Pemerintah Jepang tengah berupaya untuk mengatasi kekurangan tenaga kerja dengan mendorong lebih banyak pekerja dan perusahaan untuk mengadopsi empat hari kerja dalam seminggu.
Otoritas Negeri Sakura pertama kali menyatakan dukungan untuk minggu kerja yang lebih pendek pada 2021, setelah anggota parlemen mendukung gagasan tersebut. Namun konsep tersebut lambat diterima.
Menurut Kementerian Kesehatan, Tenaga Kerja dan Kesejahteraan, hanya sekitar 8% perusahaan di Jepang yang mengizinkan karyawannya untuk mengambil cuti tiga hari atau lebih per minggu, sementara 7% memberikan pekerja mereka satu hari libur yang dimandatkan secara hukum.
Pemerintah Jepang pun meluncurkan kampanye “hatarakikata” atau “work style reform” yang mempromosikan jam kerja yang lebih pendek dan pengaturan fleksibel lainnya beserta batasan lembur dan cuti tahunan berbayar. Kampanye ini bertujuan untuk menarik lebih banyak peminat terutama di kalangan usaha kecil dan menengah untuk mengadopsi 4 hari kerja seminggu.
Kementerian ketenagakerjaan baru-baru ini mulai menawarkan konsultasi gratis, hibah, dan kumpulan kisah sukses yang terus bertambah sebagai motivasi lebih lanjut.
“Dengan mewujudkan masyarakat tempat para pekerja dapat memilih dari berbagai gaya kerja berdasarkan keadaan mereka, kami ingin menciptakan siklus pertumbuhan dan distribusi yang baik dan memungkinkan setiap pekerja memiliki pandangan yang lebih baik untuk masa depan,” kata kementerian tentang kampanye “hatarakikata kaikaku” dikutip dari CNBC, Sabtu (31/8).
Departemen yang mengawasi layanan dukungan baru untuk bisnis mengatakan sejauh ini hanya tiga perusahaan yang mengajukan diri untuk meminta saran tentang cara membuat perubahan, peraturan yang relevan, dan subsidi yang tersedia, yang menggambarkan tantangan yang dihadapi inisiatif tersebut.
Namun yang lebih penting adalah budaya kerja dari masyarakat Jepang. Pasalnya hanya sedikit dari mereka yang memilih untuk mengambil kebijakan minggu kerja yang lebih pendek.
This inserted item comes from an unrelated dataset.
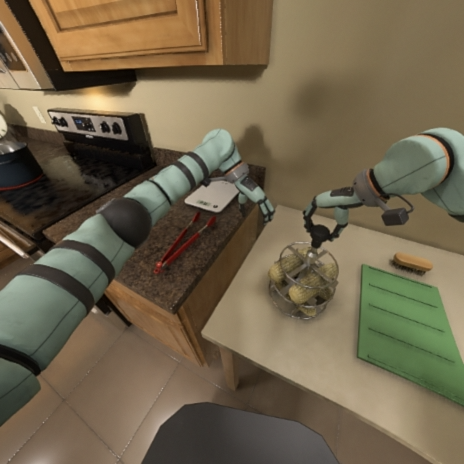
Seperti di Panasonic Holdings Corp., dari 63.000 karyawan yang memenuhi syarat untuk minggu kerja yang lebih pendek, hanya 150 orang yang memilih untuk mengambilnya.
Dukungan resmi pemerintah terhadap keseimbangan kehidupan kerja yang lebih baik merupakan perubahan yang nyata di Jepang, negara yang terkenal dengan budaya tabahnya yang gila kerja yang sering dianggap sebagai penyebab pemulihan nasional dan pertumbuhan ekonomi yang luar biasa setelah Perang Dunia II.
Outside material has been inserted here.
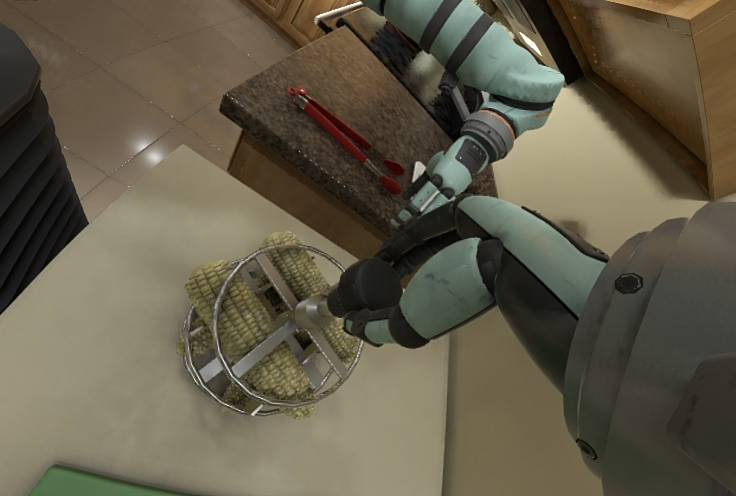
Tekanan konformis untuk berkorban demi perusahaan sangat kuat. Warga Jepang biasanya mengambil liburan pada waktu yang sama setiap tahun dengan rekan kerja mereka — selama liburan Bon di musim panas dan sekitar Tahun Baru — sehingga rekan kerja tidak dapat menuduh mereka lalai atau tidak peduli.
Jam kerja yang panjang adalah norma. Meskipun 85% pengusaha melaporkan memberi pekerja mereka dua hari libur seminggu dan ada pembatasan hukum mengenai jam lembur, yang dinegosiasikan dengan serikat pekerja dan dirinci dalam kontrak.
Namun, beberapa orang Jepang melakukan "lembur sukarela", yang berarti tidak dilaporkan dan dilakukan tanpa kompensasi.
Buku putih pemerintah baru-baru ini tentang "karoshi," istilah Jepang yang dalam bahasa Inggris berarti "kematian karena terlalu banyak bekerja," mengatakan Jepang memiliki setidaknya 54 kematian seperti itu setiap tahun, termasuk akibat serangan jantung.
"Pekerjaan adalah hal yang penting di sini. Ini bukan sekadar cara untuk menghasilkan uang, meskipun memang itu juga," kata Tim Craig, penulis buku berjudul "Cool Japan: Studi Kasus dari Industri Budaya dan Kreatif Jepang."